A last week of September to remember for NFL fans!

I’m bubbling… bubbling out of sheer exhiliration, I tell you!!!
I promise I’ll go slow… okay…

Good fucking grief!

Ha! Dallas wins! Over the frikkin Rams??? Shit, I’d have won both a Bar-B-Que rib and a football bet had I known anybody to bet against in the St. Louis game. A late game sack takes the Rams back to where their field goal attempt hits both the crossbar and the upright at the same time? Unbelivable!

Our ensuing drive includes a stupid Carter pass down the fucking middle with 8 seconds left and we complete it and spike the next play in time?
Go fuck yourself!

We kick a 48 yard fieldgoal with no time left to win the motherfucking game. Ahhhhhh… You’re lying! No way! It only happens to other teams! I refuse to believe such fortune. Aarghhh! fingers crossed


Texans - 7, Eagles - 0.
Mkay, it didn’t last for long, but I was laughing my ass off while it did.


Oakland - gazillion, Titans - somewhat less. Fuck you Bud Adams, with a greased football whichever way you’re used to it going in. BTW, what the fuck was up with Houston CBS switching to Patriots/Chargers midway through the game? I take a fucking nap and Rod Sterling wakes my sleepy ass up? That’s so wrong! And then Jerry Rice setting records and instead of catching it live, I get intercepts? Fuck me with a waffel!

Patriots/Chargers - Who cares… Oakland won, right?


Now… the biggie…

I was raised sucking hind tit to Sir Landry. Say a cross word and you’ll pay for it… I double dog dare ya. Cowboys and Broncos have no love loss considering the Cowboys have historically kicked the pony’s sorry asses. Uhhhhhhh… period.

My in-laws, even though they don’t deserve it, are Broncos fans. Daddy-in-law and I get along great, as he understands my team love and I understand his.
Howfuckingever… Mommy-in-law just can’t get it through her thick fucking skull that team loyalty is some serious fucking shit. Geez you theatre haunting woman, give it a well-deserved rest!
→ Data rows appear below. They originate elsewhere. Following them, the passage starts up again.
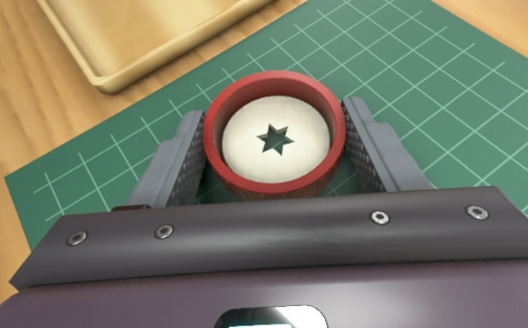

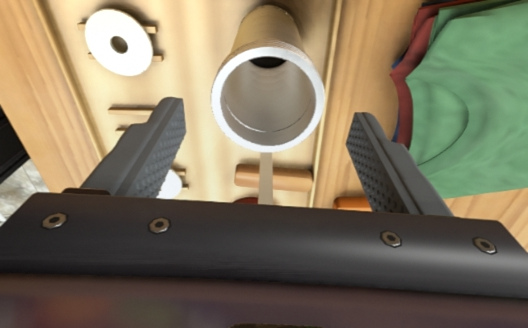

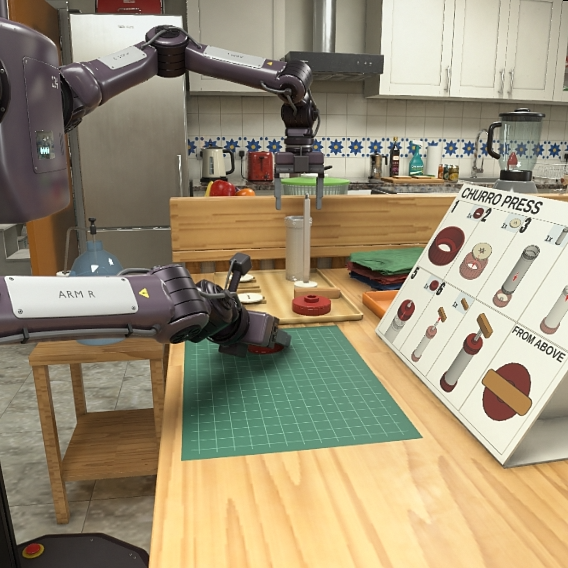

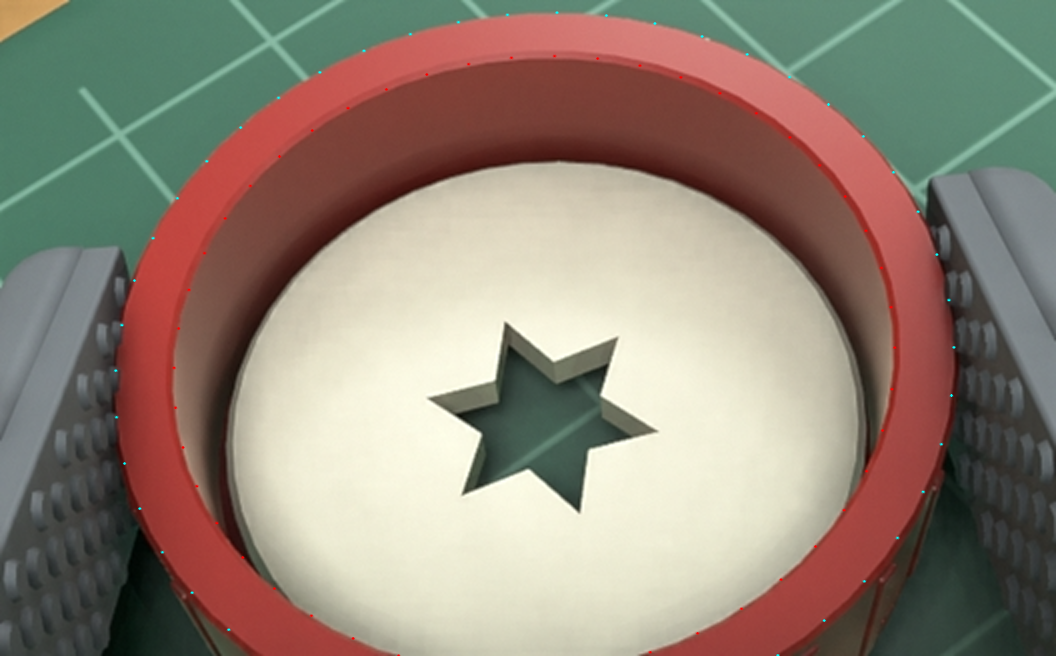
Here’s me earlier on the phone with them tonite: C’mon Broncos, kick the Ravens ass!

Mommy-in-law: Those Cowboys had every excuse, Warner’s finger this, bullshit that, etc, etc, fucking etc, all the terrorists got their airplane training in Texas, Colorado was a nice place before Texans built all these ski resorts, etc, etc, ex-fucking rational thinking cetera.

Hmmmmm… I ain’t gonna :eek: because, ad nauseum, I’ve heard her backwash before. Jeez woman!!!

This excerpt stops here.